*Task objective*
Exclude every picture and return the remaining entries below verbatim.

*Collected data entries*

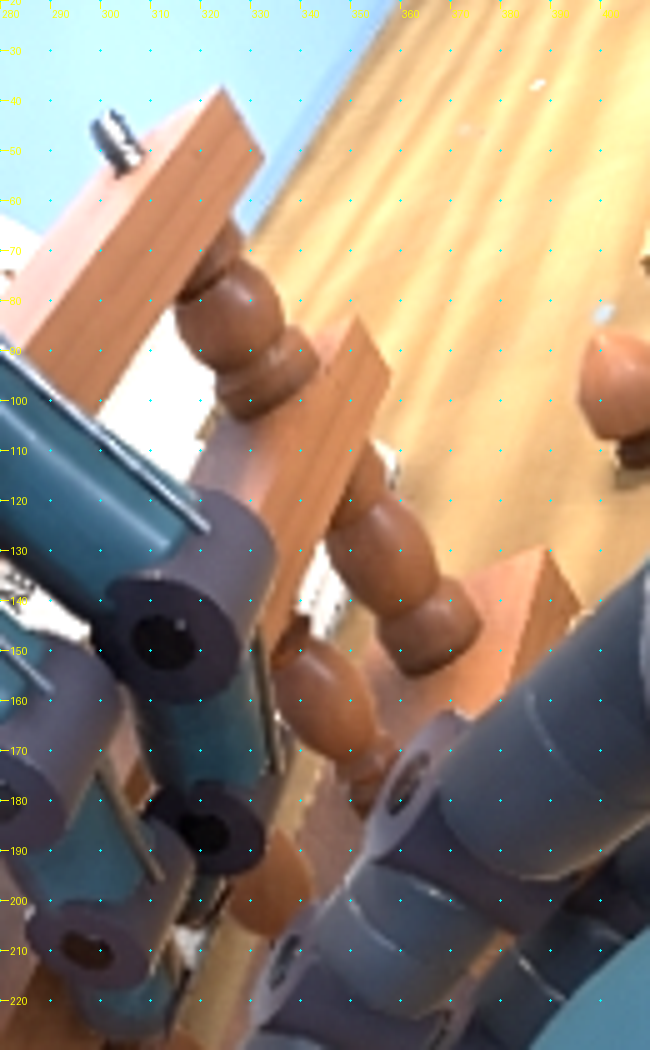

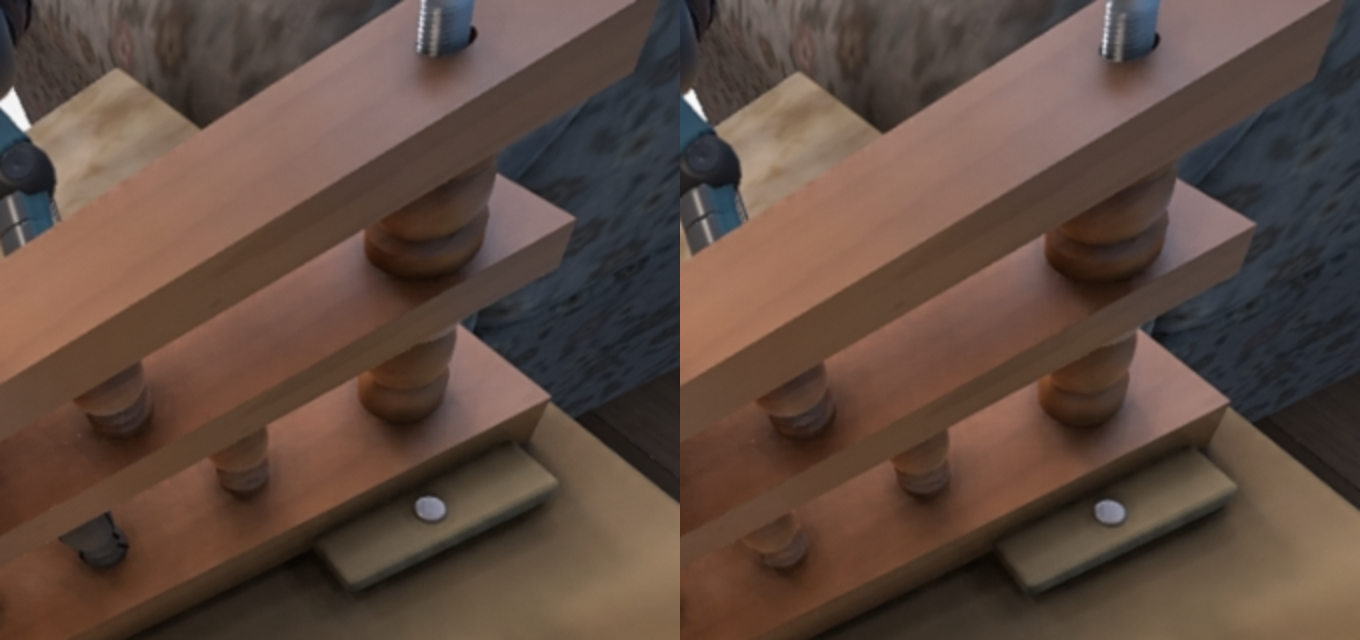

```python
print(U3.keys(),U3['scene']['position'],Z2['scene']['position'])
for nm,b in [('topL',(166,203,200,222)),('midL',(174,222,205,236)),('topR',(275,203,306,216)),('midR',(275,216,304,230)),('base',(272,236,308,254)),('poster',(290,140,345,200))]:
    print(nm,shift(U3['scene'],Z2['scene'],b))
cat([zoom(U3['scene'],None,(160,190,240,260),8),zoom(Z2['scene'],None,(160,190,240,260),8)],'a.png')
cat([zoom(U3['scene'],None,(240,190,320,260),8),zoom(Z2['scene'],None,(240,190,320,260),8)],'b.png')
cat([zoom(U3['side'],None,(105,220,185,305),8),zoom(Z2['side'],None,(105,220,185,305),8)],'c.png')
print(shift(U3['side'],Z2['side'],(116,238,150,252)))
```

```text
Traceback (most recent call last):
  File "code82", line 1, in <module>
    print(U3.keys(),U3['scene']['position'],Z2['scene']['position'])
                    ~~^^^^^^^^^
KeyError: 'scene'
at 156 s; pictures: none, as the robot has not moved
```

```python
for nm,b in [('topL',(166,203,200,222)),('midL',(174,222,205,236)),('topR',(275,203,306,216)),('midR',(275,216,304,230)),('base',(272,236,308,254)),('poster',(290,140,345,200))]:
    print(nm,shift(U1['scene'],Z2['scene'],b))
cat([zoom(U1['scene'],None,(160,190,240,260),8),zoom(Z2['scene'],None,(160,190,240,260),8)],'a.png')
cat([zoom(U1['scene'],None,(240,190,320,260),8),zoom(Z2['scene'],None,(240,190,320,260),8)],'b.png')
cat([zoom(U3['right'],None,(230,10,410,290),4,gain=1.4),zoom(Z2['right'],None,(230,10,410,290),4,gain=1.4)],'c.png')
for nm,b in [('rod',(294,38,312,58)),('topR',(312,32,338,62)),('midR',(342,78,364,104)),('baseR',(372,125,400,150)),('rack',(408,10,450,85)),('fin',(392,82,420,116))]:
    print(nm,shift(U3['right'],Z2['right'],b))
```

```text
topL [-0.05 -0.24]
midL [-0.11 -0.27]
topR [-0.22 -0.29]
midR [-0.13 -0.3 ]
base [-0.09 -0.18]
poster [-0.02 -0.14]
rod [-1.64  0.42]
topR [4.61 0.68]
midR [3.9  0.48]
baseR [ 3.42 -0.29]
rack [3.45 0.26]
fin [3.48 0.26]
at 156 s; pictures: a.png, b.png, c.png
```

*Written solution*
```python
print(U3.keys(),U3['scene']['position'],Z2['scene']['position'])
for nm,b in [('topL',(166,203,200,222)),('midL',(174,222,205,236)),('topR',(275,203,306,216)),('midR',(275,216,304,230)),('base',(272,236,308,254)),('poster',(290,140,345,200))]:
    print(nm,shift(U3['scene'],Z2['scene'],b))
cat([zoom(U3['scene'],None,(160,190,240,260),8),zoom(Z2['scene'],None,(160,190,240,260),8)],'a.png')
cat([zoom(U3['scene'],None,(240,190,320,260),8),zoom(Z2['scene'],None,(240,190,320,260),8)],'b.png')
cat([zoom(U3['side'],None,(105,220,185,305),8),zoom(Z2['side'],None,(105,220,185,305),8)],'c.png')
print(shift(U3['side'],Z2['side'],(116,238,150,252)))
```

```text
Traceback (most recent call last):
  File "code82", line 1, in <module>
    print(U3.keys(),U3['scene']['position'],Z2['scene']['position'])
                    ~~^^^^^^^^^
KeyError: 'scene'
at 156 s; pictures: none, as the robot has not moved
```

```python
for nm,b in [('topL',(166,203,200,222)),('midL',(174,222,205,236)),('topR',(275,203,306,216)),('midR',(275,216,304,230)),('base',(272,236,308,254)),('poster',(290,140,345,200))]:
    print(nm,shift(U1['scene'],Z2['scene'],b))
cat([zoom(U1['scene'],None,(160,190,240,260),8),zoom(Z2['scene'],None,(160,190,240,260),8)],'a.png')
cat([zoom(U1['scene'],None,(240,190,320,260),8),zoom(Z2['scene'],None,(240,190,320,260),8)],'b.png')
cat([zoom(U3['right'],None,(230,10,410,290),4,gain=1.4),zoom(Z2['right'],None,(230,10,410,290),4,gain=1.4)],'c.png')
for nm,b in [('rod',(294,38,312,58)),('topR',(312,32,338,62)),('midR',(342,78,364,104)),('baseR',(372,125,400,150)),('rack',(408,10,450,85)),('fin',(392,82,420,116))]:
    print(nm,shift(U3['right'],Z2['right'],b))
```

```text
topL [-0.05 -0.24]
midL [-0.11 -0.27]
topR [-0.22 -0.29]
midR [-0.13 -0.3 ]
base [-0.09 -0.18]
poster [-0.02 -0.14]
rod [-1.64  0.42]
topR [4.61 0.68]
midR [3.9  0.48]
baseR [ 3.42 -0.29]
rack [3.45 0.26]
fin [3.48 0.26]
at 156 s; pictures: a.png, b.png, c.png
```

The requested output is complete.